Greatest hits album by Chaka Khan
- Released: February 24, 1999
- Genre: R&B
- Label: Warner Bros., Japan

Chaka Khan chronology
| Come 2 My House (1998) | Dance Classics of Chaka Khan (1999) | ClassiKhan (2004) |

= Dance Classics of Chaka Khan =

1999 compilation album by Chaka Khan

Dance Classics of Chaka Khan is a compilation album of recordings by American R&B/funk singer Chaka Khan released on the Warner Bros. Records label in Japan in 1999.

As the title suggests, the compilation mainly focuses on the dancefloor-friendly part of Khan's repertoire from the late 1970s to mid-1980s, including classic single cuts such as "I'm Every Woman", "Fate", "Eye To Eye", "Clouds", "I Feel for You", as well as album tracks such as "Pass It On (Sure Thing)" and "A Woman in a Man's World".

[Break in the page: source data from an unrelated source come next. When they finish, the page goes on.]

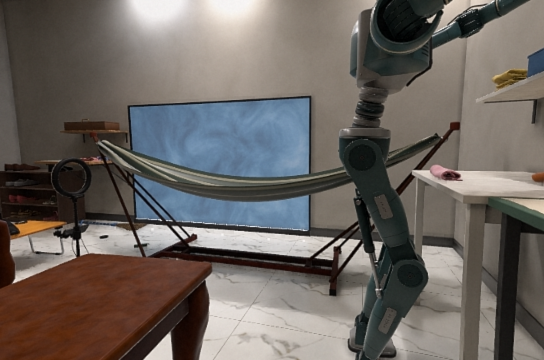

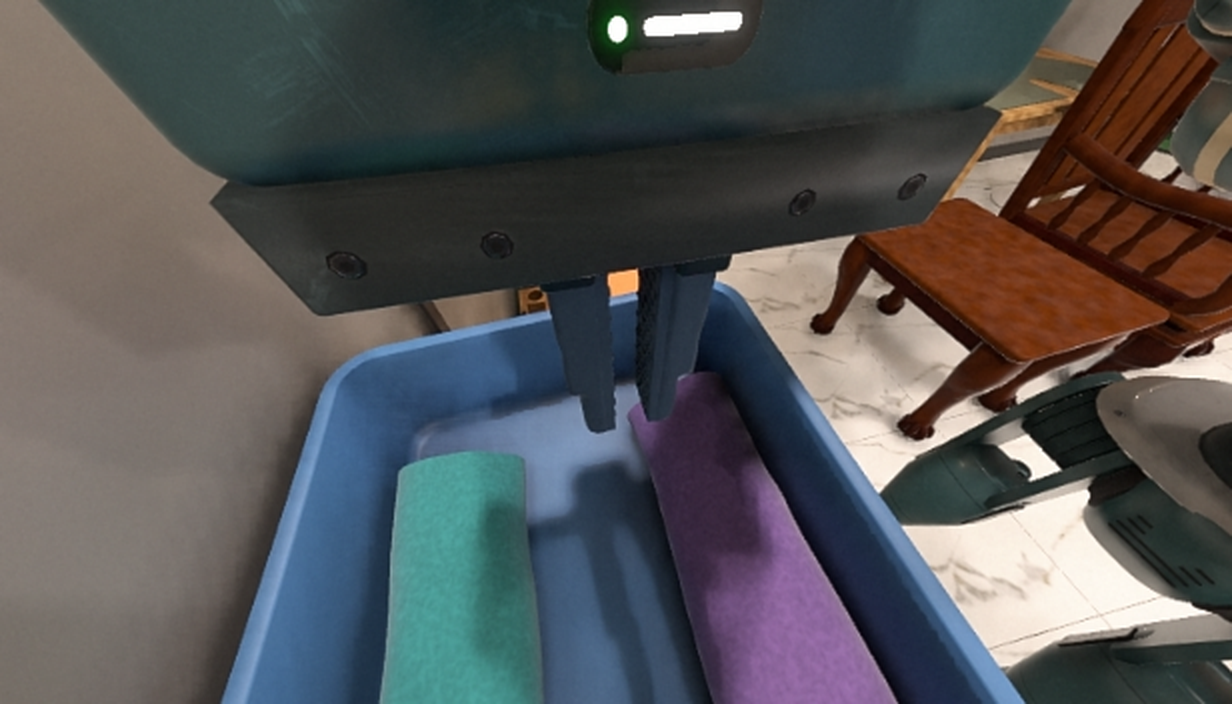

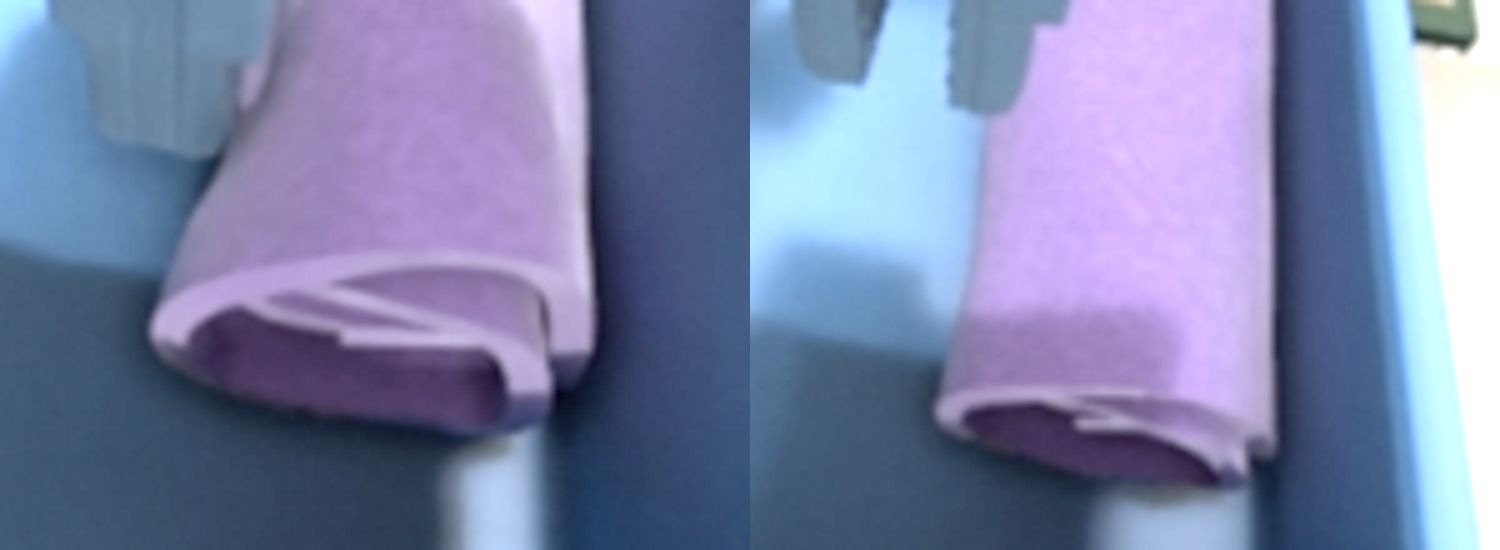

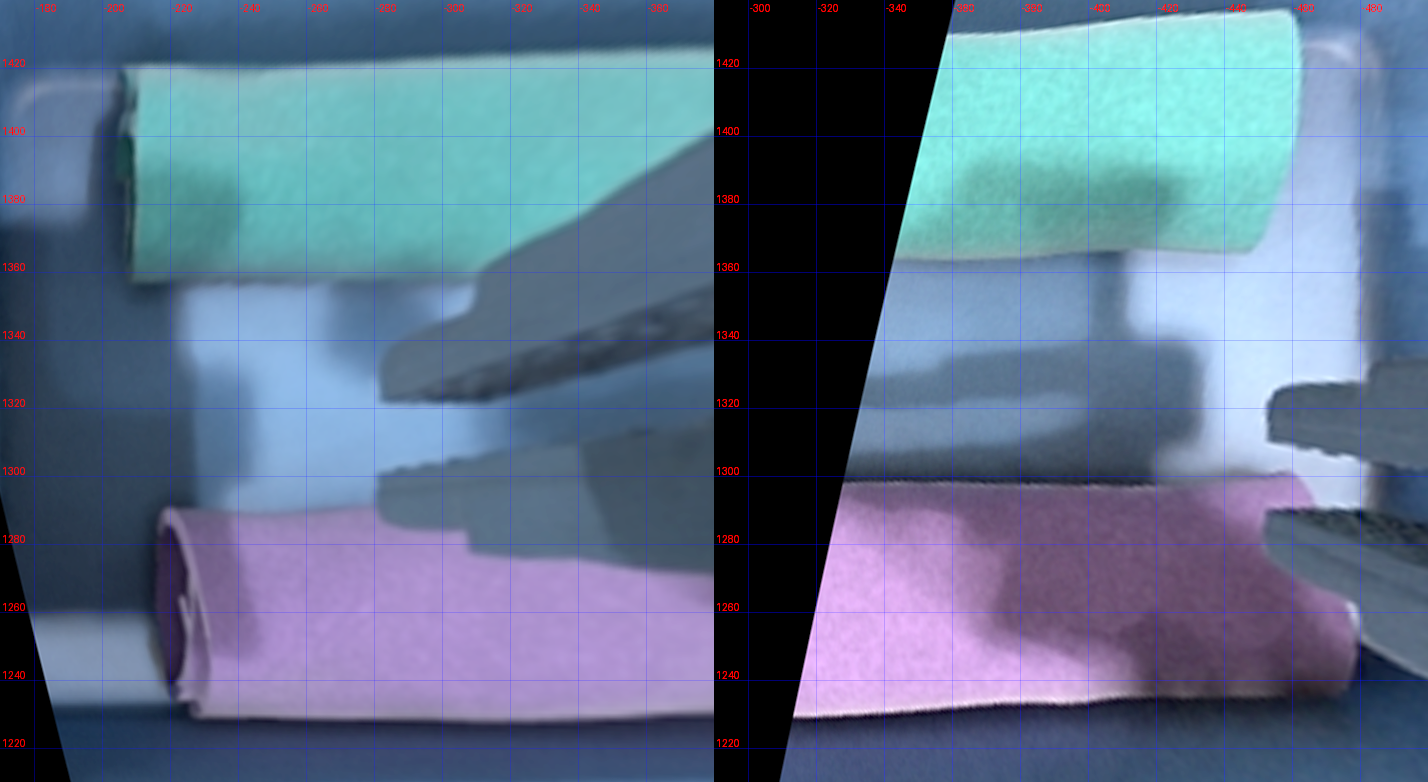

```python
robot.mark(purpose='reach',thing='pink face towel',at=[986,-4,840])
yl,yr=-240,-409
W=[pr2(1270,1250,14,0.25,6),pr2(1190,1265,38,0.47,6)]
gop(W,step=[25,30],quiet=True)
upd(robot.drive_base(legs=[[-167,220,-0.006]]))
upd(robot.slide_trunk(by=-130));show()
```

Dance Classics is, however, mainly notable for the inclusion of two rarities: the original 12" Long Vocal Mix and 12" Instrumental Version of the 1982 hit single "Tearin' It Up", both mixed by legendary DJ Larry Levan and as yet only available on this compilation. The original version of "Tearin' It Up" appears on the eponymous Chaka Khan album, which remains unreleased on CD in both the United States and Europe.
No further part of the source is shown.